Alors, maintenant nous arrivons au nouvel album d’ABBA, Voyage. Était-ce une surprise quand ils vous ont appelé?
« En fait, ça a commencé en avril 2017. Benny a appelé et a dit que nous allions faire quelques chansons avec l’ancien groupe. Nous en avons fait deux : J’ai toujours foi en toi et Ne me ferme pas. Il se passait donc quelque chose, mais il semblait que ce serait pour le projet de tournée ABBA qu’ils prévoyaient.
« Puis au printemps 2019, Benny a rappelé et nous avons fait deux autres chansons. Alors je me suis douté de quelque chose. Puis, au début de l’été l’année dernière, nous en avons fait quatre de plus. J’avais entendu dire qu’ils apportaient également deux chansons plus anciennes, mais nous en avons enregistré huit nouvelles.
Autrefois, il y avait un peu plus de brouillage et d’essais. Cette fois c’était Benny avec son Synclavier. Et il n’y a rien de mal à ça
Le son est toujours clairement ABBA, mais les voix d’Agnetha et d’Anni-Frid se sont enrichies, non ?

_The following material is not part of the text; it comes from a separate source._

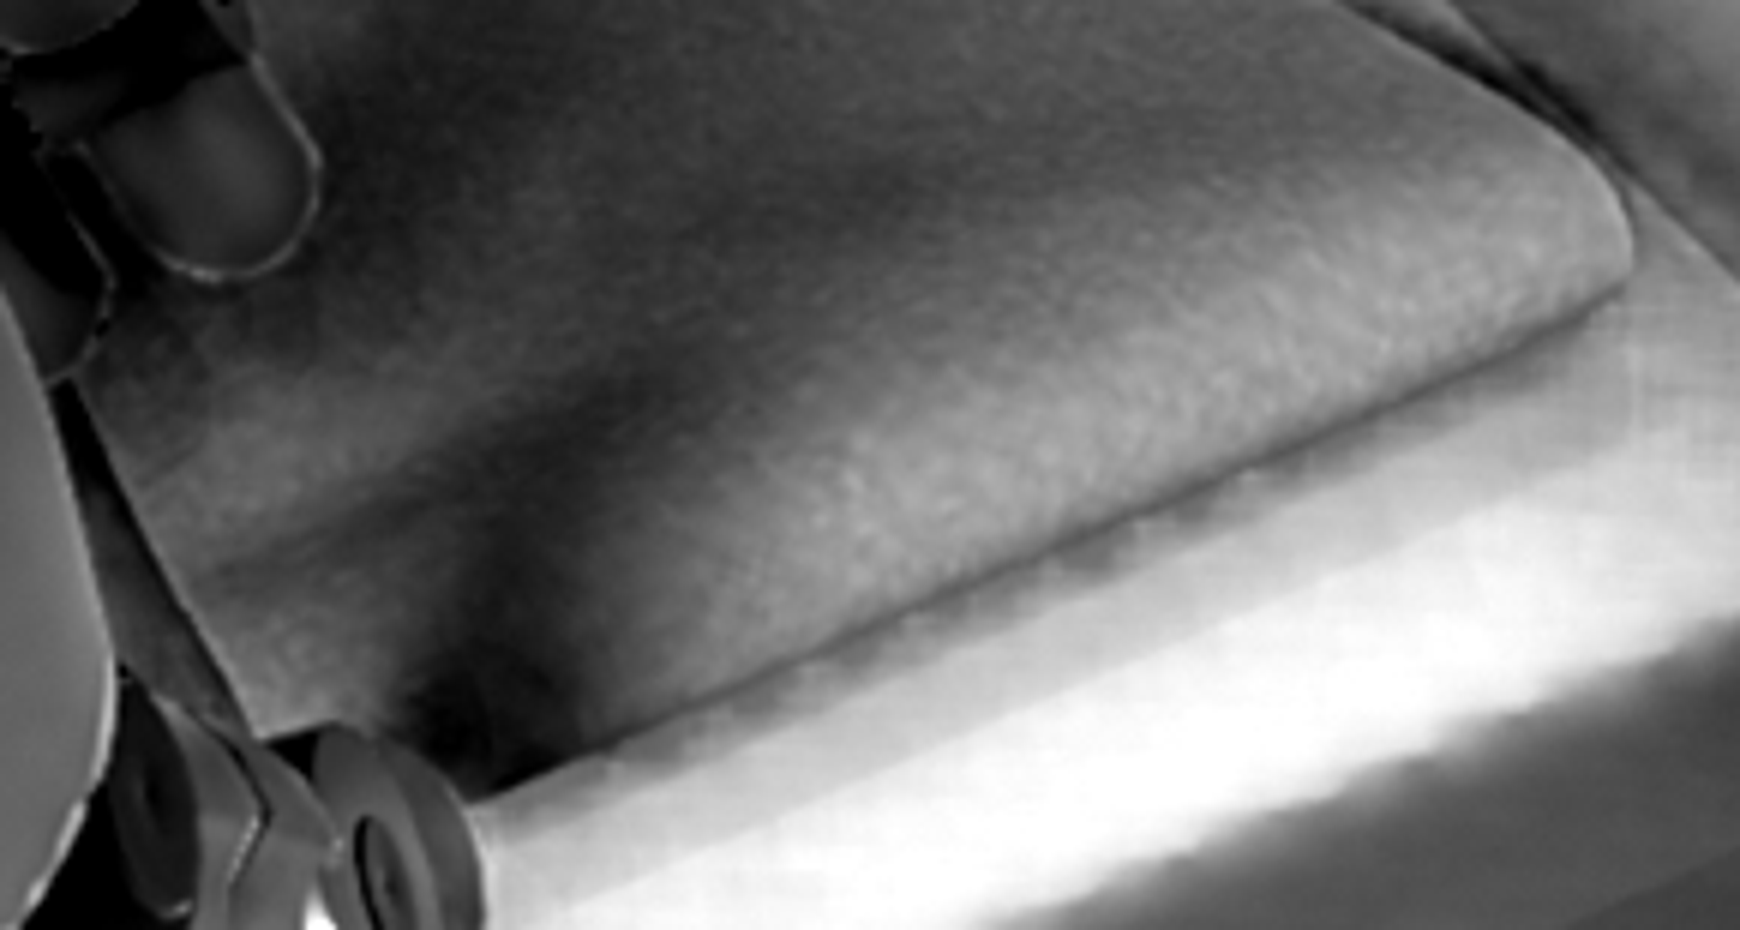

« Ils sont un peu plus profonds, oui. C’est naturel, tout le monde descend [as they get older]. Ce sont de très bons chanteurs, tous les deux. Avant ABBA, ils chantaient depuis de nombreuses années dans différents environnements – des groupes de danse et tout ça.
Les techniques d’enregistrement étaient-elles les mêmes cette fois-ci ?
« Il y avait plus de pré-production cette fois. Autrefois, il y avait un peu plus de brouillage et d’essais. Cette fois c’était Benny avec son Synclavier. Et il n’y a rien de mal à ça parce que c’est comme ça qu’on fait de nos jours.
- Voyage est maintenant disponible via Capitol.